Bartoniek Geza
Other - other
* Szuha, September 5, 1854 – † Budapest, February 11, 1930 / physicist ; ; He began his secondary school studies in Nagyszombat and completed them at the Royal Catholic Gymnasium in Bratislava. He completed his university studies in Budapest from 1874, where he was Loránd Eötvös's assistant at the Physics Institute from 1879 to 1886. He then worked as a teacher at the Budapest Civil School Teacher Training College, and in 1895 the then Minister of Culture, Loránd Eötvös, entrusted him with the establishment of the Eötvös József College. As its director (until 1927), he organized the scientific training of secondary school teachers at a high level, and in 1921 he was awarded an honorary doctorate by the Budapest University of Science and Technology. He wrote several treatises on electricity, mostly published in the Journal of Natural Sciences (TK), as well as in the Mathematician and Natural Sciences Bulletin and the Mathematician and Physical Papers, which he also edited.

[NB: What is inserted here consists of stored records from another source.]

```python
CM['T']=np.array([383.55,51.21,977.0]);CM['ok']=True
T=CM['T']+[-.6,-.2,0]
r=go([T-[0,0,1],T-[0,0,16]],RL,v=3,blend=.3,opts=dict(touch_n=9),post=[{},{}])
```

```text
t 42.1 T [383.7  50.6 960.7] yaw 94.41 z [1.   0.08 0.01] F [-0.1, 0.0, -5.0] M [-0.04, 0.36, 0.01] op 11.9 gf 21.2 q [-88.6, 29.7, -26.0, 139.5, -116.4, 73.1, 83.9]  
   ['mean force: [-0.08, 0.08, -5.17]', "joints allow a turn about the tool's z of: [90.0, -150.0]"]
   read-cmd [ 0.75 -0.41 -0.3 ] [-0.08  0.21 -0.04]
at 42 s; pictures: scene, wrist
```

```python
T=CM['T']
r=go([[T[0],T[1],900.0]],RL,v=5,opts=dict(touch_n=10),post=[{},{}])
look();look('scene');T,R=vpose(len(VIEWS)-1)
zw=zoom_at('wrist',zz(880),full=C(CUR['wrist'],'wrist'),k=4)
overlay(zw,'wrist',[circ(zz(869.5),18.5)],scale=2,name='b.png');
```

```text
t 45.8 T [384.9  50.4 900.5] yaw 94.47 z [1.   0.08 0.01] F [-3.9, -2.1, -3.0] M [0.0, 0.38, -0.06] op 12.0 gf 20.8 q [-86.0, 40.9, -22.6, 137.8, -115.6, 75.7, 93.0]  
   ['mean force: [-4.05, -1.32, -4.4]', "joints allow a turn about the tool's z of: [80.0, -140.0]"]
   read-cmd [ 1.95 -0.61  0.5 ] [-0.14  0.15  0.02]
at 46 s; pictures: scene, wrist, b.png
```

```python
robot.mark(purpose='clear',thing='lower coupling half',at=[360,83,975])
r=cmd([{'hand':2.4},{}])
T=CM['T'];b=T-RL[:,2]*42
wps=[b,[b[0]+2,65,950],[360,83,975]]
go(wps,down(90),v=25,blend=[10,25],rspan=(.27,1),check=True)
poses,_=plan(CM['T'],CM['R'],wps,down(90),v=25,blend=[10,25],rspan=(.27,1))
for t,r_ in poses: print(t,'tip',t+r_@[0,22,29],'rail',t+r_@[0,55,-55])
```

His son inherited his talent as a physicist, but he died young in World War I. His daughter, Emma Bartoniek (1894–1957), was an excellent historian and bibliographer. ; ; His main works: ; Electric hearing and speaking device. Photophone (TK), 1882, ; The unusual redness of the sky in 1883 (TK), 1884, ; A new method for determining the speed of sound propagation (Academic Bulletin), 1886, ; Acoustic experiments (TK), 1889, ; The relationship of electrical and light phenomena (TK), 1889.